Toyota Menghadapi Tantangan dengan Mobil Performa Mesin Tengah
Toyota membuat kejutan dengan mengungkapkan GR Yaris M di Tokyo Auto Salon pada bulan Januari. Meskipun di tengah kondisi ekonomi yang cenderung sulit, muncul hot hatch bermesin tengah yang memukau. Meski cikal bakalnya terinspirasi dari hatchback subkompak, versi produksi dengan mesin di belakang jok akan memiliki desain yang berbeda. Banyak yang menilai kehadiran GR Yaris M sebagai petunjuk akan kebangkitan MR2, namun perkembangan terbaru menunjukkan bahwa proyek ini mungkin akan membutuhkan waktu lebih lama dari yang diperkirakan.

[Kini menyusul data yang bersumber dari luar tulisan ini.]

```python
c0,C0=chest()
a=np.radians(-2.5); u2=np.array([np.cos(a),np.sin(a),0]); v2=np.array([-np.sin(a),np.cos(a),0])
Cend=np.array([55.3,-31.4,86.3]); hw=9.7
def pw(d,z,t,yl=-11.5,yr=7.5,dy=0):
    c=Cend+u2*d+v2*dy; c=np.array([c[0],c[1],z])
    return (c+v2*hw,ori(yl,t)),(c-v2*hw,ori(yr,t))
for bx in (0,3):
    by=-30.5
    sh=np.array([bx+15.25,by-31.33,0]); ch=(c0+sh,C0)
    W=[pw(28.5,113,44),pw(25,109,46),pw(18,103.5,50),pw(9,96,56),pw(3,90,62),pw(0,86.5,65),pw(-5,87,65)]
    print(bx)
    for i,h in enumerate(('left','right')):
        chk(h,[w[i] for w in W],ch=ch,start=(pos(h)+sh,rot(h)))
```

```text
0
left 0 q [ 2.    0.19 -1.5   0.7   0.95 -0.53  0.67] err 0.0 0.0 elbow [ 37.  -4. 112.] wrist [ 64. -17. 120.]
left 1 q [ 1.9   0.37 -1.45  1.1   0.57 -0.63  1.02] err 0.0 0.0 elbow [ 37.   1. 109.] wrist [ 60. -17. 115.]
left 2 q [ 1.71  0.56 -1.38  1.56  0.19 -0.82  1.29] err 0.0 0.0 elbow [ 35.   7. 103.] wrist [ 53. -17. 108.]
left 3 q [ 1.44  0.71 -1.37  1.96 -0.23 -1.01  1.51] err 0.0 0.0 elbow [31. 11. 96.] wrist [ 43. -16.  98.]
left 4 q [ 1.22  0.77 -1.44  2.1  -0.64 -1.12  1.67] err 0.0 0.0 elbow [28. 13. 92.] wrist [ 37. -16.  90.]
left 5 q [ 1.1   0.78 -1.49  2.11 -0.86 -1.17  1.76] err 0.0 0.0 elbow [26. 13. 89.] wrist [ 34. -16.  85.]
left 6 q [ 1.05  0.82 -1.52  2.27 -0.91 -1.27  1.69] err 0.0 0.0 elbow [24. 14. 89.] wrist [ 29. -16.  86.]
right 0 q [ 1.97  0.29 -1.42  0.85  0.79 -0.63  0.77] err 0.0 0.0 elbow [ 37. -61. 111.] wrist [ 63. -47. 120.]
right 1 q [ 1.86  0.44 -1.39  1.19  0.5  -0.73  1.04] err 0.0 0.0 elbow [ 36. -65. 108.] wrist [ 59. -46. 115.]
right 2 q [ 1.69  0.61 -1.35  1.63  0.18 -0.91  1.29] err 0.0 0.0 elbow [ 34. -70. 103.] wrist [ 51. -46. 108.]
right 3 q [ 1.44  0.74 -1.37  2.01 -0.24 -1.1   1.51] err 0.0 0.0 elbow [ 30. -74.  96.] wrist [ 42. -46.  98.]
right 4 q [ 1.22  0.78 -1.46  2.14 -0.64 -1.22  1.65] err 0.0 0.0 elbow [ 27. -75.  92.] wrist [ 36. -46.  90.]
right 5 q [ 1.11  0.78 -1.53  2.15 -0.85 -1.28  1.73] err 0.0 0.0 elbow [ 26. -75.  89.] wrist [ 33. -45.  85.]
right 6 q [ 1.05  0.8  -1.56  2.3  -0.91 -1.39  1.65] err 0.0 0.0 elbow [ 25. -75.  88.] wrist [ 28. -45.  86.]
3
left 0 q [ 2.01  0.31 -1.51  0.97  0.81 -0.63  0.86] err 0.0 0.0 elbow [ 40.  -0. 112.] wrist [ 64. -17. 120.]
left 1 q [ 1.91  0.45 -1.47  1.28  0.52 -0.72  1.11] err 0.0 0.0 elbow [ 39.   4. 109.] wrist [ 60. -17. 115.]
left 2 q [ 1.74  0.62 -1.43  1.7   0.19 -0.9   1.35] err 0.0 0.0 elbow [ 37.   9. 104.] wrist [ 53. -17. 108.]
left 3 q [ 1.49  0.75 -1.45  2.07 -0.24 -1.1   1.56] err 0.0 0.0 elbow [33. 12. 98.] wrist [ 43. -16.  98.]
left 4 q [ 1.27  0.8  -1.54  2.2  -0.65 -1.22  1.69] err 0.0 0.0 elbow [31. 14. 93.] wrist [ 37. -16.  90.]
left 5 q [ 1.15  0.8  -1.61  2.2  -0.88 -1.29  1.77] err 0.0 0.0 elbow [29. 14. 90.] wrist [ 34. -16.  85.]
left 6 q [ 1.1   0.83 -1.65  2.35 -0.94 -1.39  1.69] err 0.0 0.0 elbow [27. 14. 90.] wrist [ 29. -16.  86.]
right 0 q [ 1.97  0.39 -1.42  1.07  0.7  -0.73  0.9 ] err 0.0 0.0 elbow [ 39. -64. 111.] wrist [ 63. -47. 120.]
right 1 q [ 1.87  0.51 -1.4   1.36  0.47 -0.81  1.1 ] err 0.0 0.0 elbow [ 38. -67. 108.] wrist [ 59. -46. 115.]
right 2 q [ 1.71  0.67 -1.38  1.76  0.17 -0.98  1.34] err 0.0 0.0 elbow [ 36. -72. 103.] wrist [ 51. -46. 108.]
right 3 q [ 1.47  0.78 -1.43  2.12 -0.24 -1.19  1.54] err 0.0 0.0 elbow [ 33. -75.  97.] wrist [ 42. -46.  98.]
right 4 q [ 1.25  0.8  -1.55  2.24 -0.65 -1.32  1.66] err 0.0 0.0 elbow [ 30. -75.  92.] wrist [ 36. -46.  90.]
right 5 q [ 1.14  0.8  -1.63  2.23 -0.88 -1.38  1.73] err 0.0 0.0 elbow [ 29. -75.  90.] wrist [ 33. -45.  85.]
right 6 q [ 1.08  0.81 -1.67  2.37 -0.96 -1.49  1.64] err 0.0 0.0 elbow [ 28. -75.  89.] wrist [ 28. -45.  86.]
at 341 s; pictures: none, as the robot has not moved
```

Meskipun GR Yaris M seharusnya memasuki Seri Super Taikyu Jepang, di mana mobil ini akan diujicobakan dengan ekstrimitas di lintasan, namun hingga saat ini hal itu belum terlaksana. Toyota menyatakan bahwa mereka menghadapi kendala unik terkait dengan sistem pengereman, kemudi, dan pengemudian di mobil dengan mesin tengah ini, sehingga menjadwalkan debutnya pada akhir pekan di sirkuit Autopolis untuk balapan seri ketahanan.
Meskipun mengalami hambatan, Toyota tetap optimis bahwa proyek ini akan membuahkan hasil yang memuaskan di masa depan setelah menjalani berbagai tantangan dan penyesuaian yang diperlukan. Diharapkan konsep ini akan bersaing di lintasan balap Jepang sebelum versi produksi dengan mesin tengah yang siap dipasarkan bagi pengguna jalan raya tersedia. Banyak yang meragukan apakah GR Yaris M akan mengikuti jejak Renault Clio V6, namun kehadiran mobil yang siap layak jalan di jalan raya sudah pasti akan menjadi hasil positif dari upaya ini.
Toyota telah mengkonfirmasi bahwa GR Yaris menggunakan mesin baru yang dikembangkan dengan turbocharger IHI dan diberi kode “G20E”. Mesin tersebut diharapkan mampu menghasilkan tenaga antara 400 hingga 450 hp dalam versi standar, dengan kemungkinan versi tanpa hambatan turbo mampu menghasilkan hingga 600 hp. Mesin empat silinder 2.0 liter ini juga dikembangkan untuk aplikasi kendaraan lainnya, baik dengan mesin depan maupun tengah, seperti yang terdengar dari prototipe Lexus IS sebelumnya.
Selain merumorkan kembalinya MR2, Toyota juga telah memberikan petunjuk mengenai penghapusan model Celica. Dan kabar baiknya, meskipun masih belum pasti, Supra akan tetap ada dalam generasi berikutnya tanpa keterlibatan dari BMW. Pertanyaannya kini, apakah mesin G20E akan menggantikan mesin tiga silinder G16E yang terdapat pada model GR Yaris, GR Corolla, dan Lexus LBX Morizo RR. Kabar lainnya menyebutkan bahwa mobil balap GR GT3 akan memiliki versi jalan raya dengan mesin V8 yang besar, dengan Lexus “LFR” yang dipamerkan di acara Goodwood Festival of Speed sebagai isyarat tentang kedatangannya.